— Откуда он у вас, матушка?
— А я знаю? — спросила Фатима-биби без тени боязни. — Понятия не имею. Может, мой сын, мальчишка тогда еще, засунул его как-то на дно, а я и не видела.
— Какой сын? — попытался слукавить Трошин.
— Как будто не знаете? — ядовито процедила сквозь зубы старшая байская жена, сразу став и злее, и немощней, даже морщины виднее налегли на ее лицо.
— Шерходжа? — спросил Трошин.
— У меня один сын. Да я его уж полгода в глаза не видела, — Фатима-биби ответила и отвернулась.

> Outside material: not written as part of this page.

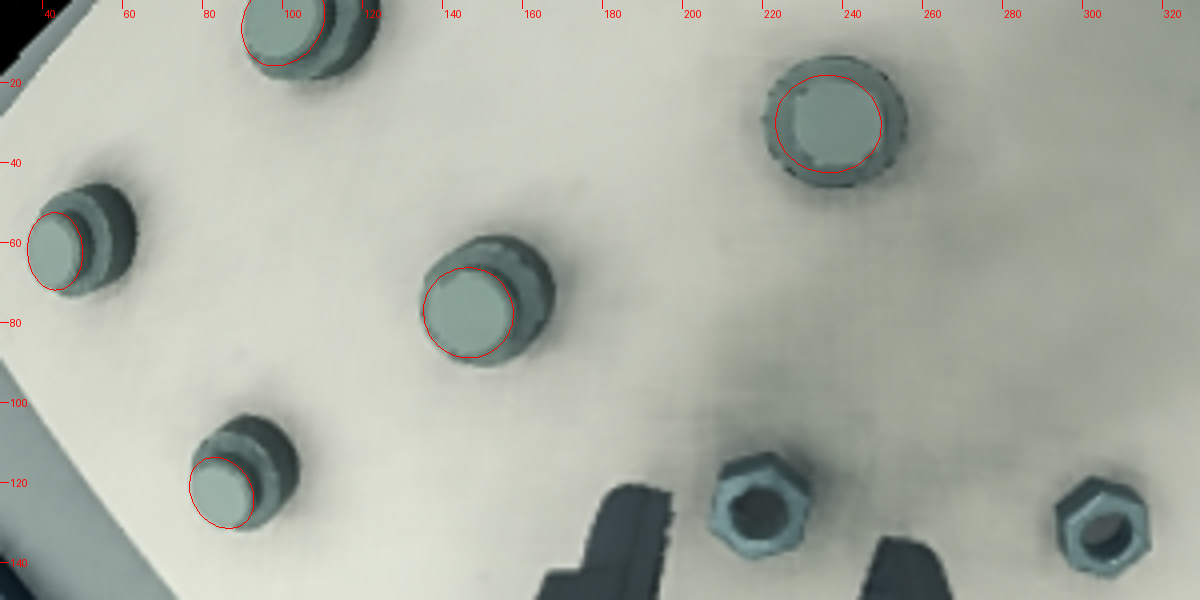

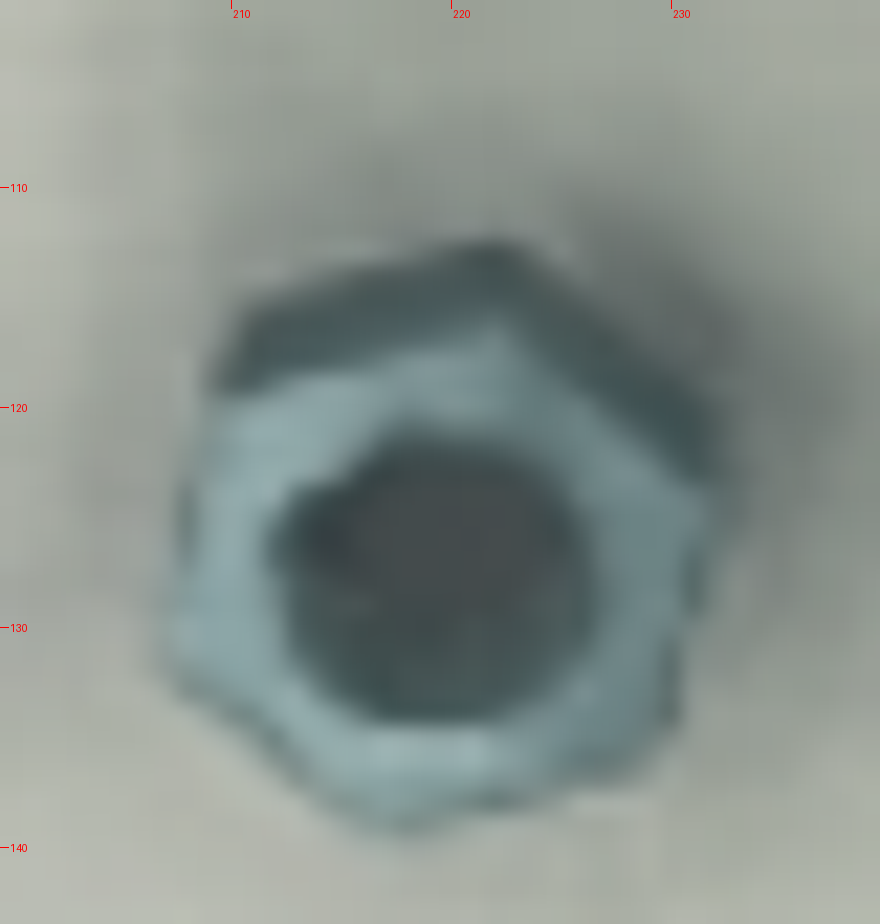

Если бы кто глянул в это время на Дильдор, то, может быть, спросил бы — не хочет ли она сказать что-нибудь. Она вся невольно подалась вперед, и глаза ее беспокойно заблестели. Но Трошин сел писать акт, Масуд же, хоть, и вышел на веранду, где Дильдор сидела, старался не смотреть на девушку, так что никто не заметил ее секундного порыва.
— Что за напасть? — спросила Дильдор, грустно вздыхая.
— Не знаю, — ответил Масуд.
Узкие брови ее сомкнулись над переносицей.
— Знаете, все знаете! — крикнула она. — Нет на этом свете ничего такого, что бы вы не знали!
Масуда задел рассерженный, сдавленный, какой-то шипящий крик девушки. Желая как-то помочь ей, Масуд улыбнулся, а она, угадав это желание, оттолкнула:
— Что хотите делайте, хоть застрелите! К черту вас!
И заплакала, уткнувшись в край одеяла.
Когда собирались уходить, Фатима-биби снова сидела, застыв как мумия, а Дильдор выпрямилась, слезы ее высыхали быстро, не оставляя следа, но лицо было далеким, отрешенным, чужим для этих людей. «Ведь и они мне совсем чужие! — думала она. — Даже странно, что такие чужие люди, как мы, живем на одной земле!»
— Подумайте, — сказал на прощанье Трошин, — если захочется что-нибудь сообщить, приходите в милицию, в сельсовет. Никогда не поздно раскаяться, аллах так учит! Но, конечно, сами понимаете, лучше пораньше. Удивительно верная пословица есть у вашего народа: «Запоздалое сожаление — твой враг». А у меня — дружеский совет: «Не проглатывайте правду». Докопаемся — и вас тогда заденем. А зачем? Можем обойтись без этого.
Обе жительницы дома, к которым он обращался, не смотрели на него. И он положил на низкий столик посередине веранды — тот самый, с которого Шерходжа вчера ел плов, вспомнила Дильдор и как бы увидела и жирные пальцы брата, и рисинки на его губах, и патлатую гриву над плечами — листок с актом обыска и попросил:
— Подпишите.
Фатиме-биби и Дильдор пришлось пошевелиться, приложить к бумаге пальцы, помазанные химическим карандашом, а Масуд и Кадыр-ака подписались.
— Нам, наверно, пора, — напомнил Масуд, — в школу.